Software life cycle, project life cycle, product life-cycle difference

Software life cycle typically includes the following phases:

1 software program and feasibility study (problem definition, feasibility study)
needs analysis
3 software design (preliminary design and detailed design)
4 program code
5 software test
run and maintenance 6

Possible cross-cutting between stage 1 of the project life cycle, and the product life cycle stages usually do not cross each other;

Project life cycle: the initial project -> project -> Project Execution Control -> end of the project;
the product life cycle: the investment period -> growing -> saturation period -> recession;

2. The end of the project life cycle and the end of the product life cycle different;

The last project is the end of the process are summarized;
the end product is the final product of death;

3. project life cycle may include multiple product life cycles;

A product's life cycle may include a plurality of the project life cycle, product life cycle is longer than the project life cycle.

A typical product life cycle can generally be divided into four stages, namely investment, growth, and saturation of recession

1. The investment period. ** new products to market, will enter the investment period. ** In this case, customers do not understand the product, the pursuit of novelty only a small number of customers may purchase, sales volume is very low. To expand the market, it requires a lot of marketing costs, product publicity. At this stage, due to technical reasons, the product can not be mass-produced, thus high costs, slow sales growth, corporate profits, instead of getting, but may be a loss. Products also be further improved.

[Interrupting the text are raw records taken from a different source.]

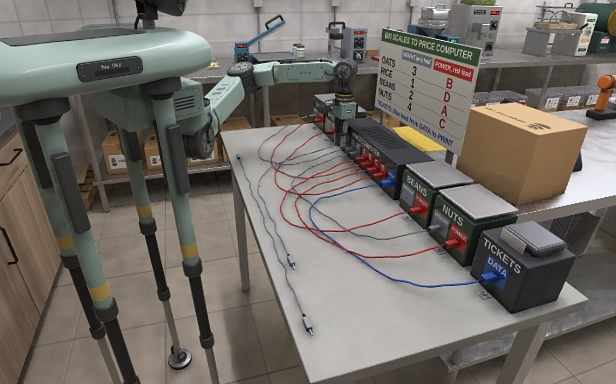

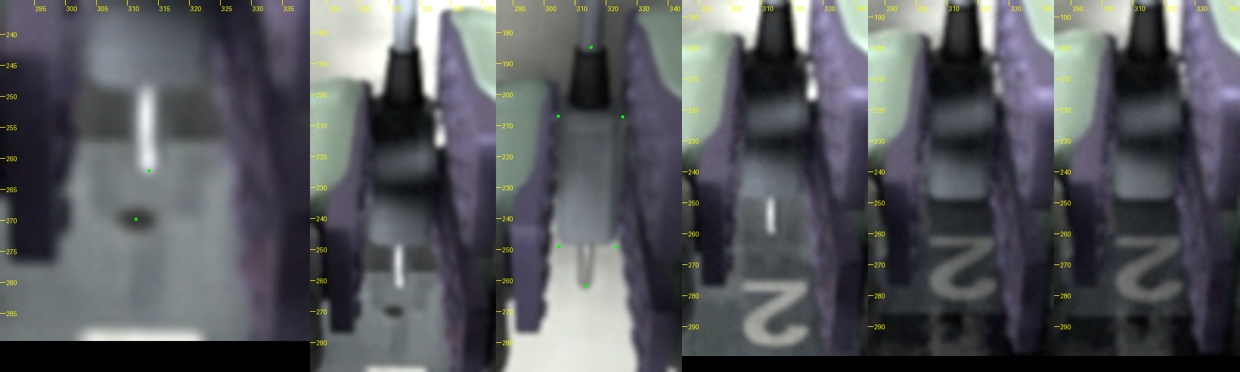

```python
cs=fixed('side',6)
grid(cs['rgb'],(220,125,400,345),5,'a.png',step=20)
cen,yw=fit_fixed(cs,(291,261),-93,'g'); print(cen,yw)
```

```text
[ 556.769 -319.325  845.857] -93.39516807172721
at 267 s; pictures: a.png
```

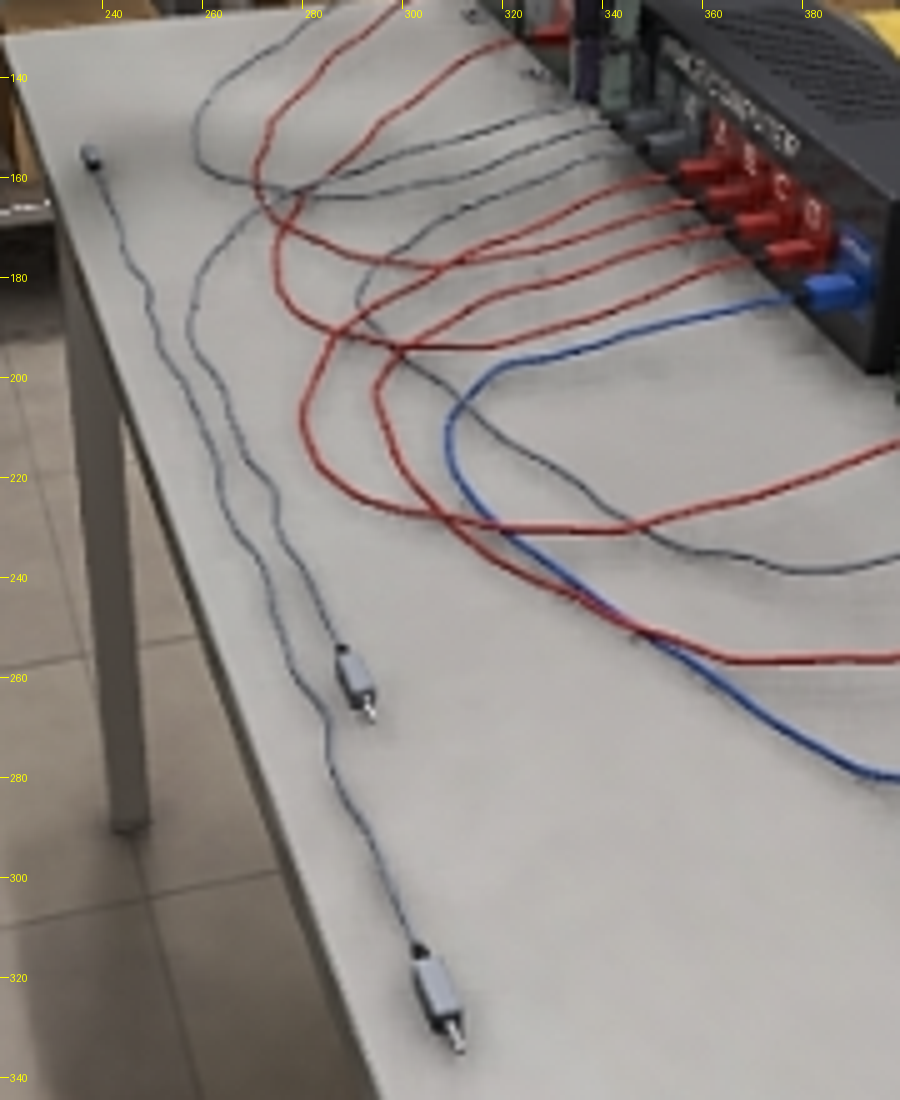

2. growing. At this time customers are already familiar with the product, a large number of new customers started buying, the market gradually expanded. Mass production of products, production costs are relatively lower, the company's sales increased rapidly, profits are growing rapidly. See profitable competitors, we will have entered the market to compete, so that similar products increased supply, prices fall, corporate profit growth is slowing, and finally reach the highest point of the life cycle profit.

3. saturation period. Market demand is becoming saturated, potential customers have been very few sales slow growth until the turn to fall, marking the product entered a mature stage. At this stage, gradually intensified competition, lower product prices, increased promotional costs, corporate profits decline.

4. recession. With the development of science and technology, new products or new substitute appearance, will make the customer's consumption habits change, turn to other products, so that sales and profits of the original product's rapid decline. Thus, the product has entered a recession.